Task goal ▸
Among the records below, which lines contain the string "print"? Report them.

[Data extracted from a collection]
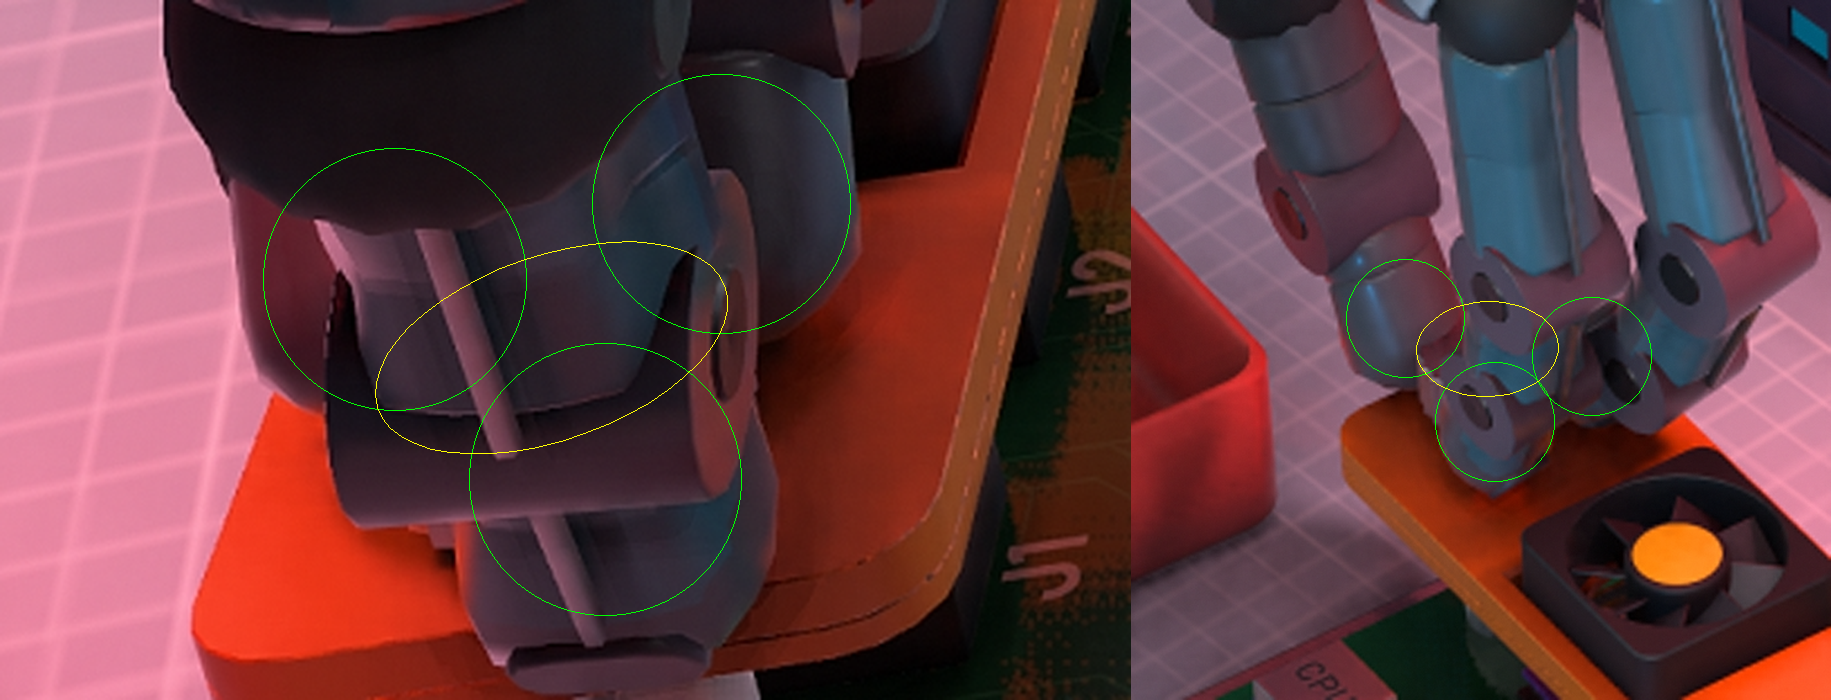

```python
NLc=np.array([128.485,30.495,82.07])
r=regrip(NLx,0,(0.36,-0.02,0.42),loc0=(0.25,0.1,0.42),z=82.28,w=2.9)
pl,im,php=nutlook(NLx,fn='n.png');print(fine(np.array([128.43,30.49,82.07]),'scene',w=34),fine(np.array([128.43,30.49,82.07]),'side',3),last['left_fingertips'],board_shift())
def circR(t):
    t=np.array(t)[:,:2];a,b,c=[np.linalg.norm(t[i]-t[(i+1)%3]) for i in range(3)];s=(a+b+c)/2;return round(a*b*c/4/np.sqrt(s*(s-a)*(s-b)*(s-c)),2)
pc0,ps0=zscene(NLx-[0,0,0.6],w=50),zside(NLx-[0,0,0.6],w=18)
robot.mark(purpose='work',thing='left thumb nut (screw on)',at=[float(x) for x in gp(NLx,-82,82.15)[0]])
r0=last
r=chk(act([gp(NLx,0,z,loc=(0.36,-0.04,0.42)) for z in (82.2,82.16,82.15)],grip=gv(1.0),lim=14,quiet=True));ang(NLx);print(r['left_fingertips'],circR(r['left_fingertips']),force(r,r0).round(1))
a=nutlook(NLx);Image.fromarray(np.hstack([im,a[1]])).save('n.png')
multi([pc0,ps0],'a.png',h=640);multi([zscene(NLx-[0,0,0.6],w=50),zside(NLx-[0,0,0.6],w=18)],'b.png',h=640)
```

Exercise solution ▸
pl,im,php=nutlook(NLx,fn='n.png');print(fine(np.array([128.43,30.49,82.07]),'scene',w=34),fine(np.array([128.43,30.49,82.07]),'side',3),last['left_fingertips'],board_shift())
r=chk(act([gp(NLx,0,z,loc=(0.36,-0.04,0.42)) for z in (82.2,82.16,82.15)],grip=gv(1.0),lim=14,quiet=True));ang(NLx);print(r['left_fingertips'],circR(r['left_fingertips']),force(r,r0).round(1))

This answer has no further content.